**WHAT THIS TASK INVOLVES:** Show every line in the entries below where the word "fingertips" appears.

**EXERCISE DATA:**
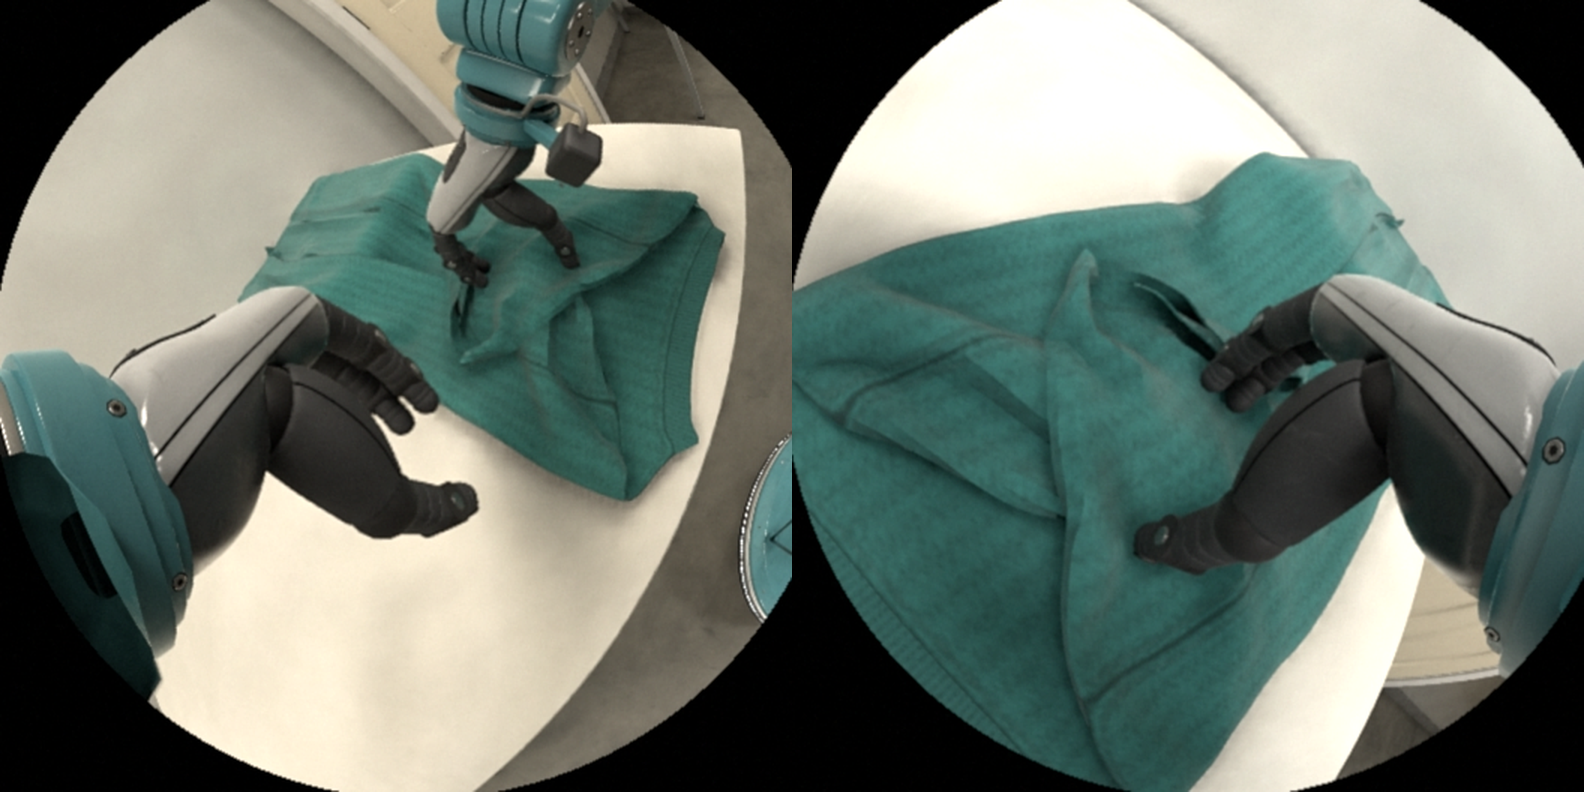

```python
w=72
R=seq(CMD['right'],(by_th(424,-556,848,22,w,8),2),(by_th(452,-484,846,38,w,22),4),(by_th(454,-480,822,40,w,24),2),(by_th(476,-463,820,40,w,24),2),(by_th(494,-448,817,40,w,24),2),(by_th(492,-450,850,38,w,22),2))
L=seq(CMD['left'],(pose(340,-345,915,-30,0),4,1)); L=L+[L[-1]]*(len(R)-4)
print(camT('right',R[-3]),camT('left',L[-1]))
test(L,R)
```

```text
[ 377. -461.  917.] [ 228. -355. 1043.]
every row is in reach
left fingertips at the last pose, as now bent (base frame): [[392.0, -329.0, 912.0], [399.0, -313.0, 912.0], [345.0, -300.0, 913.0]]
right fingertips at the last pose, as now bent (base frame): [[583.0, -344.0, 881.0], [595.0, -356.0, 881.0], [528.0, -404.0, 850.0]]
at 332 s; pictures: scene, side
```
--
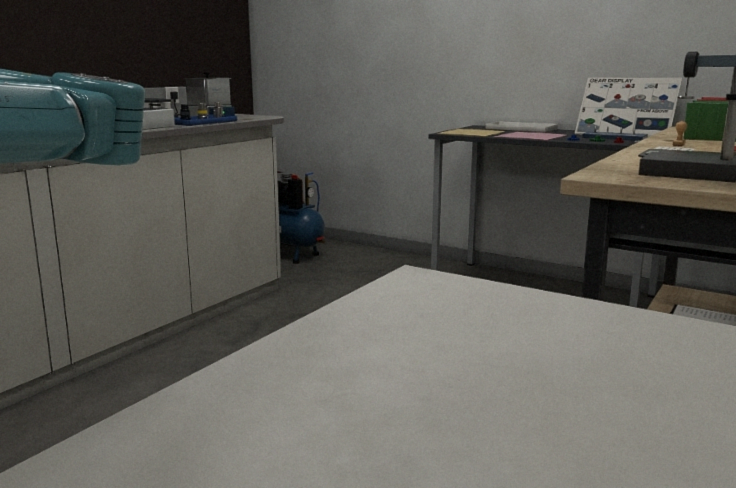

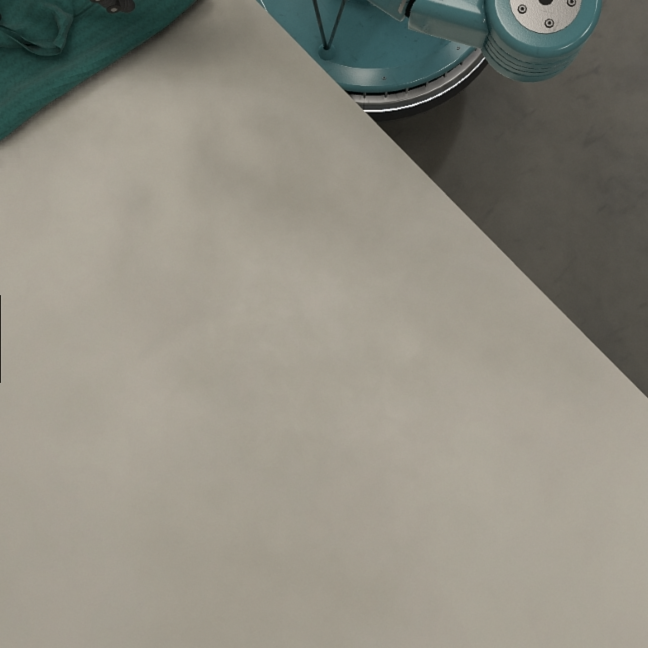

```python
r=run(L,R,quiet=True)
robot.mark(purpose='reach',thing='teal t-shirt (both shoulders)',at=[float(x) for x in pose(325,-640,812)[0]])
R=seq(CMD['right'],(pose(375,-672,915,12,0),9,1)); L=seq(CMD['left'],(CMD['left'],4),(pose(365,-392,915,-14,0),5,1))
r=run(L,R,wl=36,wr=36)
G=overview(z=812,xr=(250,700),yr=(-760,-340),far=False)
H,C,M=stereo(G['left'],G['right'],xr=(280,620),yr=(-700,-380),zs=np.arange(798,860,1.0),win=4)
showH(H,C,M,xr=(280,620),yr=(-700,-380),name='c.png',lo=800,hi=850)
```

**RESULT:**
left fingertips at the last pose, as now bent (base frame): [[392.0, -329.0, 912.0], [399.0, -313.0, 912.0], [345.0, -300.0, 913.0]]
right fingertips at the last pose, as now bent (base frame): [[583.0, -344.0, 881.0], [595.0, -356.0, 881.0], [528.0, -404.0, 850.0]]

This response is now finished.